E por que este deputado
propõe este decreto legislativo? Porque
a leitura dos artigos da resolução do CFP tem sido entendida e aplicada com um
espectro de ação tão vasto que, injustamente, tem punido e/ou ameaçado diversos
psicólogos pelo país. Tem fomentado uma compreensão equivocada do tema – ainda
que se vangloriem de sua vanguarda – e induzido profissionais à ilegalidade
quase sem direito de defesa. Aliado ao
movimento gay e a grande parte da imprensa, o CFP tem imposto uma verdadeira inquisição
aos profissionais que tem a ousadia de discordar de suas contorcionistas
posições, seja no campo do argumento ou da ciência psicológica quando tratam do
que chamam de práticas homoeróticas.
Em artigo anteriormente publicado,
discuto algumas destas artimanhas (Psicologia, Religião eHomossexualidade: um debate irresolvido). Em recente texto assinado a quatro
mãos por Humberto Verona (presidente do CFP) e Carla Angelucci (presidente do
CRP-SP), estes afirmam categoricamente que o deputado propõe a cura dos homossexuais,
o que o projeto não faz. Se se pode dizer algo em defesa da proposta
legislativa é que tenta corrigir uma injustiça e uma impropriedade cometida
por, vá lá, excesso de zelo do CFP. A resolução merece, sim, uma alteração nos
artigos aqui antes mencionados ou no mínimo uma discussão.

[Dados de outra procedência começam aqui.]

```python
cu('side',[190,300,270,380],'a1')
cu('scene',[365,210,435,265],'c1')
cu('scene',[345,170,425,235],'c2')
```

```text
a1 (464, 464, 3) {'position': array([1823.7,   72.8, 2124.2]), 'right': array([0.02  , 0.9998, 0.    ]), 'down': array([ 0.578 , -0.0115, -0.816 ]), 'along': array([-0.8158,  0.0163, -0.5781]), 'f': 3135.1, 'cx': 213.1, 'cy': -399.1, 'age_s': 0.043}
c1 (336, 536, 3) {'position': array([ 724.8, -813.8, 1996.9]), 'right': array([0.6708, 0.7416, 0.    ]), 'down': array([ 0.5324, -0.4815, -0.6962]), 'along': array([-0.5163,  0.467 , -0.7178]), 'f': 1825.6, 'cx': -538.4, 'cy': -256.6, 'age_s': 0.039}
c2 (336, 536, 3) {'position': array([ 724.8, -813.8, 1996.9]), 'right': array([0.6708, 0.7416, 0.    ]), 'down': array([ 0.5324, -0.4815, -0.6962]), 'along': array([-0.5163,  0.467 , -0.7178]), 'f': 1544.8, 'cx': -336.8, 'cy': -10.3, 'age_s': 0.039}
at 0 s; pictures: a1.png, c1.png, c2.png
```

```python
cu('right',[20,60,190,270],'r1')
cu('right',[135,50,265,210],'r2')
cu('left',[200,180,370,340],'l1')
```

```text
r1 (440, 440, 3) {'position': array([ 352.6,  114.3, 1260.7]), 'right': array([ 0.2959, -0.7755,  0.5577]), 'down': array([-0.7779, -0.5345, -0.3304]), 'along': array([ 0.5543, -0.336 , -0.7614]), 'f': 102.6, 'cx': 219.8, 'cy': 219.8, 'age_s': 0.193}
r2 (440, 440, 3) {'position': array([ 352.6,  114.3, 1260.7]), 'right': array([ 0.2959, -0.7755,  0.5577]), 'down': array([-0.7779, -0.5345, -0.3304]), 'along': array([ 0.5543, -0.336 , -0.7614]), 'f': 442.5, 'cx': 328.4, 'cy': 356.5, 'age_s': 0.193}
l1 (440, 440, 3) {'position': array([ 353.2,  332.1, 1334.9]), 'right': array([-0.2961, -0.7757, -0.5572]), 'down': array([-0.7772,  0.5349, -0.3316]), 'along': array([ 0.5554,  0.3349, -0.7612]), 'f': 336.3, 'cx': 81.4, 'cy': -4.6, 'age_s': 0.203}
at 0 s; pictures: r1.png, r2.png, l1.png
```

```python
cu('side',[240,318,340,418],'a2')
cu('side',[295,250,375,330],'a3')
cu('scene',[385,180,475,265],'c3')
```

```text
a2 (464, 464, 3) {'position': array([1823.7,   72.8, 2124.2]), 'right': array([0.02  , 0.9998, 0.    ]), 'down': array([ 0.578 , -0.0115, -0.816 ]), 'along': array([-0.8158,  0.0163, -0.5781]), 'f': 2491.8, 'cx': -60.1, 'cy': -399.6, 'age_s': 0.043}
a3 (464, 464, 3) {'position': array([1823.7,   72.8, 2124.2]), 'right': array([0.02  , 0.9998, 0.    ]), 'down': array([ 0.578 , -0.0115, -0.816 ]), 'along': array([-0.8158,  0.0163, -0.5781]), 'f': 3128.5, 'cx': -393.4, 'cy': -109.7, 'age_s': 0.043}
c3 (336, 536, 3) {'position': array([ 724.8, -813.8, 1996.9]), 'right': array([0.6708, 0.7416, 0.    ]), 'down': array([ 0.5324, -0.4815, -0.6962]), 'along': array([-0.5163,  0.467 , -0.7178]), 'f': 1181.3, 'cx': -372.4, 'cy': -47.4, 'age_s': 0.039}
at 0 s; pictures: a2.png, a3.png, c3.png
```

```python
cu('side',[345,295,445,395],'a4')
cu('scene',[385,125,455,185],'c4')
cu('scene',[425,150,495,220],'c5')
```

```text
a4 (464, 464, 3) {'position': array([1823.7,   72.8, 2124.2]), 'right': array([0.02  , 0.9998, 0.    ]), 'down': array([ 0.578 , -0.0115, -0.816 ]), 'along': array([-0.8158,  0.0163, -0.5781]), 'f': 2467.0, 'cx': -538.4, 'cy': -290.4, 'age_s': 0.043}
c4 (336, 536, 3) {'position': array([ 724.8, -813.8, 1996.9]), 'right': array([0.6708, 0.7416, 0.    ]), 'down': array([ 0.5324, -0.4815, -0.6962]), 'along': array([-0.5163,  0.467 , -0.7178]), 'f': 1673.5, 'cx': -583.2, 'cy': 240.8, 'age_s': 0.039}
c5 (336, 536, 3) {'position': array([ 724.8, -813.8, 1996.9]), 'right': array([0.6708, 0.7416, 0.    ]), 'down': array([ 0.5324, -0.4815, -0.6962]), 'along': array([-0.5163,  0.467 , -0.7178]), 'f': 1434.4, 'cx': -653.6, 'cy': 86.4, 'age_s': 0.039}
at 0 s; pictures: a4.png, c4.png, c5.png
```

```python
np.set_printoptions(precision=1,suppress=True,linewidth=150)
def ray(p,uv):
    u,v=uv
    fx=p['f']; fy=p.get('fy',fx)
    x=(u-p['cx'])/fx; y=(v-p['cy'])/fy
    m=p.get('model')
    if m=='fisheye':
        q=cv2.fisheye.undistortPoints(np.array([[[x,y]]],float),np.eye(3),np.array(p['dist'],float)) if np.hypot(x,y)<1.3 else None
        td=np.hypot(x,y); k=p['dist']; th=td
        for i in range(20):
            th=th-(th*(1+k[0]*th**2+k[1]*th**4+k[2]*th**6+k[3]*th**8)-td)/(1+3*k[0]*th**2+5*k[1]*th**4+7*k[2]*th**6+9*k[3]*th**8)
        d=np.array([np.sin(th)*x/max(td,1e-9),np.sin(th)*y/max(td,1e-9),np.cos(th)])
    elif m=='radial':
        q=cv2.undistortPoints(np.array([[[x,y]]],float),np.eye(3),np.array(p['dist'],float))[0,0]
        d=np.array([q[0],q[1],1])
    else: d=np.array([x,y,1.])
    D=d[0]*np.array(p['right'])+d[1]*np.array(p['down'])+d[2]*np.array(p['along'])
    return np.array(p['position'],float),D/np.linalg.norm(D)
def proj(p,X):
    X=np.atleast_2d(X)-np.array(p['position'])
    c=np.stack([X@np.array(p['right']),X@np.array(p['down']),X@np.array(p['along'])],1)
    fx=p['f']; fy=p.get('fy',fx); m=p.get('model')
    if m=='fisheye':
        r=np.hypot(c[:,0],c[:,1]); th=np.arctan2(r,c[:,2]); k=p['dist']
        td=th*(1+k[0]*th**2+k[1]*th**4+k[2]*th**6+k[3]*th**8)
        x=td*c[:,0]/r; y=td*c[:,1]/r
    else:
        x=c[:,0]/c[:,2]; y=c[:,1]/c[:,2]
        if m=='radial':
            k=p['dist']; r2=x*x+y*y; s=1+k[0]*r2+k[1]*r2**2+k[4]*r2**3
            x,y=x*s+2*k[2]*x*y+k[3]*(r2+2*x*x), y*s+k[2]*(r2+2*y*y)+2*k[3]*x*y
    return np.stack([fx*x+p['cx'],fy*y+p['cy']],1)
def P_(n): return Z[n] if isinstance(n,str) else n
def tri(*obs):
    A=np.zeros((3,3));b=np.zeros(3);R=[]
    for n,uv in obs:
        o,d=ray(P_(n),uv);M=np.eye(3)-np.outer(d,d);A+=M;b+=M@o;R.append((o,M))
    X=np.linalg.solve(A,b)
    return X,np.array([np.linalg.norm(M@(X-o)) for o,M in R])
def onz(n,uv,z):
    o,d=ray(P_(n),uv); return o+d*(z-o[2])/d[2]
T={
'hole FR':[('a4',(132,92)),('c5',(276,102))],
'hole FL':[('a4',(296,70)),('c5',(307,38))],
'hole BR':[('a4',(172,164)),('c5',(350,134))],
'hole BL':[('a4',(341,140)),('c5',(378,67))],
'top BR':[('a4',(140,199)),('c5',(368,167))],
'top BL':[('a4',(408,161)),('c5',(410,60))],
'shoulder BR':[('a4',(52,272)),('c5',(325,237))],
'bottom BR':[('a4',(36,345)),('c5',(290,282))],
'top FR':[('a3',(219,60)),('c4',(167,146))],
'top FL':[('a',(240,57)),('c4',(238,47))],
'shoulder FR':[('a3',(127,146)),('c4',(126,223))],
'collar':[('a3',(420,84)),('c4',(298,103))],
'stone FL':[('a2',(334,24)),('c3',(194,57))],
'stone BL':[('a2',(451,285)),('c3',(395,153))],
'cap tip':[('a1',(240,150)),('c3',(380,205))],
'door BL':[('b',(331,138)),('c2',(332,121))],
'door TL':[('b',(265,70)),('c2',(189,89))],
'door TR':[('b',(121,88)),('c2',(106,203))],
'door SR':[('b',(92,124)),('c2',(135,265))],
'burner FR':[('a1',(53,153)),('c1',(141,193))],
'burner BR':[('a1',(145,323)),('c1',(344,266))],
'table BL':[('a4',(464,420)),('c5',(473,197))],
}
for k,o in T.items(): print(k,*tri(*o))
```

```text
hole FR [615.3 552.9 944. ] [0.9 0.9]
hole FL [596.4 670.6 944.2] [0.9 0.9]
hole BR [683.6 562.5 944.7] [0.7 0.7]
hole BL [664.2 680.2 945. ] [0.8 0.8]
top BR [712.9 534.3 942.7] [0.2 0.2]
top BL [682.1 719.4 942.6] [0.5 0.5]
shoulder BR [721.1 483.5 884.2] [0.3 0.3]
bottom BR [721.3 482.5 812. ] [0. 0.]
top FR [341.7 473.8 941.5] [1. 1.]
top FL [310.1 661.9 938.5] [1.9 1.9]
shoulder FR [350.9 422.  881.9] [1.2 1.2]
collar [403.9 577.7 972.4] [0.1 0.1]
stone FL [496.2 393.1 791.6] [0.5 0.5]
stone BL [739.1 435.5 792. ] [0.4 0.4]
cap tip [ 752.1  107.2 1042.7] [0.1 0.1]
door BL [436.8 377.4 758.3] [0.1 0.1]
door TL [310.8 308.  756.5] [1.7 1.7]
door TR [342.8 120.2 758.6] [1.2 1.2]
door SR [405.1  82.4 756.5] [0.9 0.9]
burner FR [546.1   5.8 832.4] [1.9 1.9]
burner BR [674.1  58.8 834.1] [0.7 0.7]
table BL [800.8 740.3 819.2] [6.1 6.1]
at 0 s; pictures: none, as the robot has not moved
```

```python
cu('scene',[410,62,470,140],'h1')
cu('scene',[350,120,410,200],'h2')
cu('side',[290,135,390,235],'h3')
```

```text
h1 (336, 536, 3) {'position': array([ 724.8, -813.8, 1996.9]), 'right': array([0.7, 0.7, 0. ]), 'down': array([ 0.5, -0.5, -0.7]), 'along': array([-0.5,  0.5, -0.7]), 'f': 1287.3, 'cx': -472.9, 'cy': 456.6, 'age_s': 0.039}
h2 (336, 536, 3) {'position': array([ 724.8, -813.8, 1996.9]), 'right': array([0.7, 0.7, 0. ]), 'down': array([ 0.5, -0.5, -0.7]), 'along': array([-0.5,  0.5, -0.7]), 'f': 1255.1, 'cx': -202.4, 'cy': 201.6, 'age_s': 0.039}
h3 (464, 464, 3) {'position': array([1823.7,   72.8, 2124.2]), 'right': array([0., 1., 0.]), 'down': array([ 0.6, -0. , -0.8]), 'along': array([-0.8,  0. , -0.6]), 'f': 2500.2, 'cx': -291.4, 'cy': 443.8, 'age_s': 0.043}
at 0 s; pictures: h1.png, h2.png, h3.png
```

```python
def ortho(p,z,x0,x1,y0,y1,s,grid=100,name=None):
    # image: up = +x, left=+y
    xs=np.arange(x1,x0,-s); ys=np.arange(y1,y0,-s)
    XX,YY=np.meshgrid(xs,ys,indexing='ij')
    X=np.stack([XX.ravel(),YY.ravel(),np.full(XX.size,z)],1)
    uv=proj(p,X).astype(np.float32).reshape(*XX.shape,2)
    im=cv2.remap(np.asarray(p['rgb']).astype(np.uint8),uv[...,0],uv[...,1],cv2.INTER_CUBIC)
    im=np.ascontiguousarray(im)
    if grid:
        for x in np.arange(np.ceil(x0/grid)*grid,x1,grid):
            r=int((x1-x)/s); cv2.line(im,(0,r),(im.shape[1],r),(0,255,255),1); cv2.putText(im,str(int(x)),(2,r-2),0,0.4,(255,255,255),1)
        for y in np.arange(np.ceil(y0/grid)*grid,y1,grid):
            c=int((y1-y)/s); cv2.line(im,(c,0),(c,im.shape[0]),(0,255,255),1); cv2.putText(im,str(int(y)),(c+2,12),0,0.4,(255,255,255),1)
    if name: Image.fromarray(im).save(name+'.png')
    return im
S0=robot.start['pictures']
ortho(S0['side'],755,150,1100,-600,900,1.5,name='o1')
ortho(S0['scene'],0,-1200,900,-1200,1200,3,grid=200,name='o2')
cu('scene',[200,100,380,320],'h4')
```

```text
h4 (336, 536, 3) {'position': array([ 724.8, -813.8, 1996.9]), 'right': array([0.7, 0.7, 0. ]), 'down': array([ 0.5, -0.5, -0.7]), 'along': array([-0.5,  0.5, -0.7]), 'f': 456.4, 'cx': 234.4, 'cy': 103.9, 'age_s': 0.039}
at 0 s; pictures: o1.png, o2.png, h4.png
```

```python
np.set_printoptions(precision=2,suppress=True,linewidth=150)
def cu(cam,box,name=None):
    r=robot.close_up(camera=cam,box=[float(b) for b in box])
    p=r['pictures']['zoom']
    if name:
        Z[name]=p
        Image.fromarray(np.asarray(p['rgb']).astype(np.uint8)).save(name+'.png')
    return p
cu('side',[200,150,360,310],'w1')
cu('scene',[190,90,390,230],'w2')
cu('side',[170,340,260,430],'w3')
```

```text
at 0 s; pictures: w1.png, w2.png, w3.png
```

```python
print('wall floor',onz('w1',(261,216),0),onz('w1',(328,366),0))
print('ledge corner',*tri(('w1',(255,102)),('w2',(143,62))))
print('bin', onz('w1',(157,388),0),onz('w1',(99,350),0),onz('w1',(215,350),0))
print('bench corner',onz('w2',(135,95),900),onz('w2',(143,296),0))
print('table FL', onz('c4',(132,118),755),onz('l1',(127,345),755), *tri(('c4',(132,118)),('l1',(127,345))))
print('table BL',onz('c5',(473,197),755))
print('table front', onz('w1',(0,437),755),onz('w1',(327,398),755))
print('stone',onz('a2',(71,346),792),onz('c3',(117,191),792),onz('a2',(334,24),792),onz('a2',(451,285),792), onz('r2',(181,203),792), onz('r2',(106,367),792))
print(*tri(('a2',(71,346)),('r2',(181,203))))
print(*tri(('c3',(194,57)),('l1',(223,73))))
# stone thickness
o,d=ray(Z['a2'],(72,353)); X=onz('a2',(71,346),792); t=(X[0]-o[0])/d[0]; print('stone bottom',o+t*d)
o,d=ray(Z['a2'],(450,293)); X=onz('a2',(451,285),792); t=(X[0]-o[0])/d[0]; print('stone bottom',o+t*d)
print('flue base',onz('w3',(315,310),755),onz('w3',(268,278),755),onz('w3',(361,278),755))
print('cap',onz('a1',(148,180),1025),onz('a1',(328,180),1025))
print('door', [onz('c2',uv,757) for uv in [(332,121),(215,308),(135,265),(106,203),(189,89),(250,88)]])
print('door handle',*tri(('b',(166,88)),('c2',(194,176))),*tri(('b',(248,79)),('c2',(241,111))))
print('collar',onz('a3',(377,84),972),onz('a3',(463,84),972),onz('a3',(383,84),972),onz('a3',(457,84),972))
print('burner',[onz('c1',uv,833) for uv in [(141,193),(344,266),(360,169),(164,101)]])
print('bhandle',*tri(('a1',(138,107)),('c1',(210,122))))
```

A dupla afirma que em nenhum
momento a Resolução do CFP contraria o atendimento a homossexuais por
psicólogos. Óbvio que não, pois não é disso que trata. O que se diz é que em
razão da homossexualidade não ser caracterizada como doença, ela não é passível
de cura e então, o psicólogo não deverá curar o que não existe, sob pena de
danos psicológicos ao indivíduo homossexual. Certo. Mas também não é este o
teor da discussão que se vê hoje. Os representades do CFP e da causa gay em
geral não querem debater um fato, este sim, fundamental. Uma coisa é tentar
demover o homossexual de sua prática, outra bem diferente é atender há
muitíssimas pessoas desconfortáveis, indecisas, sofridas com a condição ou a
tendência homossexual e que buscam na psicologia a ajuda de que necessitam. O
psicólogo deve acolher esta queixa e não há qualquer princípio, seja científico
ou de uma abordagem em particular, que sugira ou diga expressamente que é
obrigação do profissional envidar esforços para que o paciente se assuma. Quem
o afirma, mente.
O presidente do CFP e o deputado Jean Wyllys,
militante conhecido da causa gay, não admitem nem por hipótese que uma pessoa
possa viver esta condição indefinida e com ela sofrer. Mais. Eles e seus
colegas defendem com ardor que a dúvida é, por si, sinal de que a pessoa é homossexual
e a solução é sair do armário. No artigo do sr. Humberto e da sra. Carla é dito
o que eles todos pensam no que tange a esta relação psicólogoXpaciente:
Considerando
que a experiência homossexual pode causar algum sofrimento psíquico, o
psicólogo deve reconhecer que ele é decorrente, sobretudo, do preconceito e da
discriminação com aqueles cujas práticas sexuais diferem da norma estabelecida
socioculturalmente.
(Então só resta ao psicólogo)
O atendimento
psicológico, portanto, deve, em vez de propor a “cura”, explorar
possibilidades que permitam ao usuário acessar a realidade da sua orientação
sexual, a fim de refletir sobre os efeitos de sua condição e de suas escolhas,
para que possa viver sua sexualidade de maneira satisfatória e digna.
(grifo nosso)
O deputado JeanWyllys, durante a audiência que debateu o Projeto de Decreto Legislativo, já disse que este
projeto de seu colega deputado é uma aberração e que ficou constrangido com
explicação de uma psicóloga, Marisa Lobo (evangélica da igreja Batista), especialista
em sexualidade, que apoia o projeto do deputado João Campos. Ora, eu também
acho uma aberração o CFP em nome – não da causa da psicologia, nem dos
profissionais que representa – tomar partido de forma desbragada e tornar-se
uma ponta de lança de um movimento que precisa ser visto também em suas inúmeras
incoerências e que quer se impor à custa de argumentos discutíveis.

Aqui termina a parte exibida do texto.